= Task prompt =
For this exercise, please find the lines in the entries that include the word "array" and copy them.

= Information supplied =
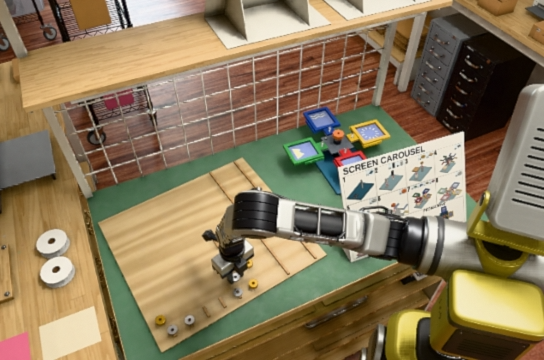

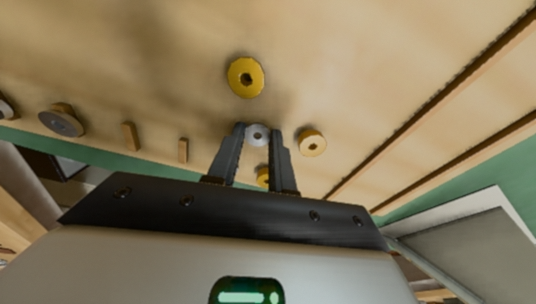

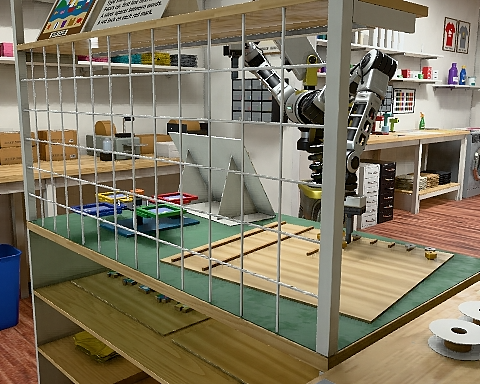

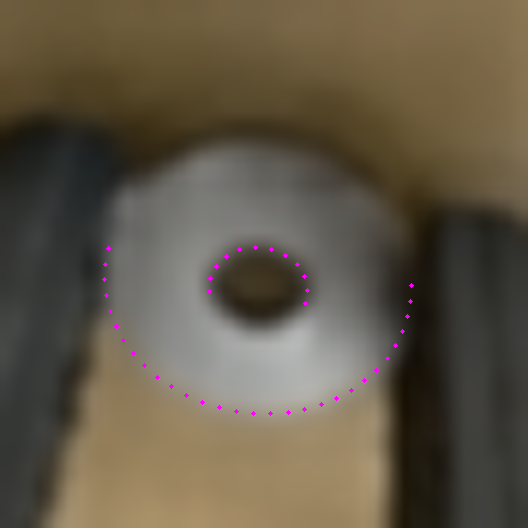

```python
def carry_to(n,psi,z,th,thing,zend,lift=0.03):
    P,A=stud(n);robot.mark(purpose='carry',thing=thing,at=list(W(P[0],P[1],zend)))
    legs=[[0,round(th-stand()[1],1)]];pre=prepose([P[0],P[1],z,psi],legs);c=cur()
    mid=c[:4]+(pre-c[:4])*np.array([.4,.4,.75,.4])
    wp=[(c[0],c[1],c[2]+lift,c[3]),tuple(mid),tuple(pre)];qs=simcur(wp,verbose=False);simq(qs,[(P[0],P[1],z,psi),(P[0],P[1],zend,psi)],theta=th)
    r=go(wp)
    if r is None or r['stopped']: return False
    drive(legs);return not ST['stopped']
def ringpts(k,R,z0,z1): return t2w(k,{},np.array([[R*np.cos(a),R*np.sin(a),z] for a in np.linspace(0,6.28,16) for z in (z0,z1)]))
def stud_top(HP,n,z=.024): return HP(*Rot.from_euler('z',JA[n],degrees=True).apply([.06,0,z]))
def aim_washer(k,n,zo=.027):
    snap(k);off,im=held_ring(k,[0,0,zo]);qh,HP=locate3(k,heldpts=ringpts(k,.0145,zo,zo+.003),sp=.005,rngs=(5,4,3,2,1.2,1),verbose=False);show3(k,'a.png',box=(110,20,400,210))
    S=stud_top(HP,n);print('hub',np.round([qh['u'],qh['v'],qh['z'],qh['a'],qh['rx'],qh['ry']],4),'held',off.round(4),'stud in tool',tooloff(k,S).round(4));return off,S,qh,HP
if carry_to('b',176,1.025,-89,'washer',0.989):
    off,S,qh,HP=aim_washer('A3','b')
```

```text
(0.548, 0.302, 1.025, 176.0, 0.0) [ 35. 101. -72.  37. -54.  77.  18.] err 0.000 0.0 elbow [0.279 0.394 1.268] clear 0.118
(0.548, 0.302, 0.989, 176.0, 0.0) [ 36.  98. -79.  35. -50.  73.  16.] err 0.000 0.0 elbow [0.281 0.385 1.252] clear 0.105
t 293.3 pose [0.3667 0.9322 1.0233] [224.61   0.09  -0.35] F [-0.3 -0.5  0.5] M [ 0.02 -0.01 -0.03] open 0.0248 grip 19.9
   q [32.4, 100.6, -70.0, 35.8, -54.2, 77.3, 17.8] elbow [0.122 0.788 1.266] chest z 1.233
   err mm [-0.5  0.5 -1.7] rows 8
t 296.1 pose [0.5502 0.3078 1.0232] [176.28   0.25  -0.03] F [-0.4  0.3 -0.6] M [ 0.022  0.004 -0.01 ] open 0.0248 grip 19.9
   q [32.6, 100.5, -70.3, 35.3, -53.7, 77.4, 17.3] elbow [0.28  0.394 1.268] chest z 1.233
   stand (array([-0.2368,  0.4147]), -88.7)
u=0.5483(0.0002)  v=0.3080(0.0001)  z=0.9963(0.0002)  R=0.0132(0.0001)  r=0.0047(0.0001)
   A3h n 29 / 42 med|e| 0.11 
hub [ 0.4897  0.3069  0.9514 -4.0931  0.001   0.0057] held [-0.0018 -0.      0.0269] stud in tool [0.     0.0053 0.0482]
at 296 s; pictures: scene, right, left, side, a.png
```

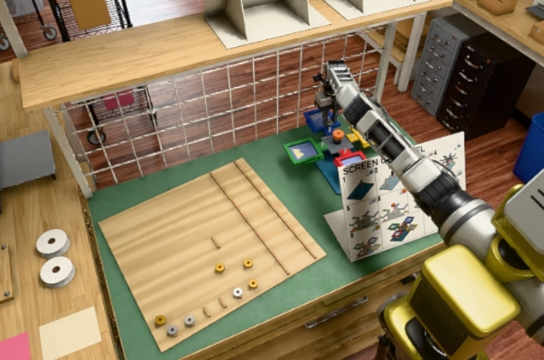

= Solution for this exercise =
    mid=c[:4]+(pre-c[:4])*np.array([.4,.4,.75,.4])
def ringpts(k,R,z0,z1): return t2w(k,{},np.array([[R*np.cos(a),R*np.sin(a),z] for a in np.linspace(0,6.28,16) for z in (z0,z1)]))
   stand (array([-0.2368,  0.4147]), -88.7)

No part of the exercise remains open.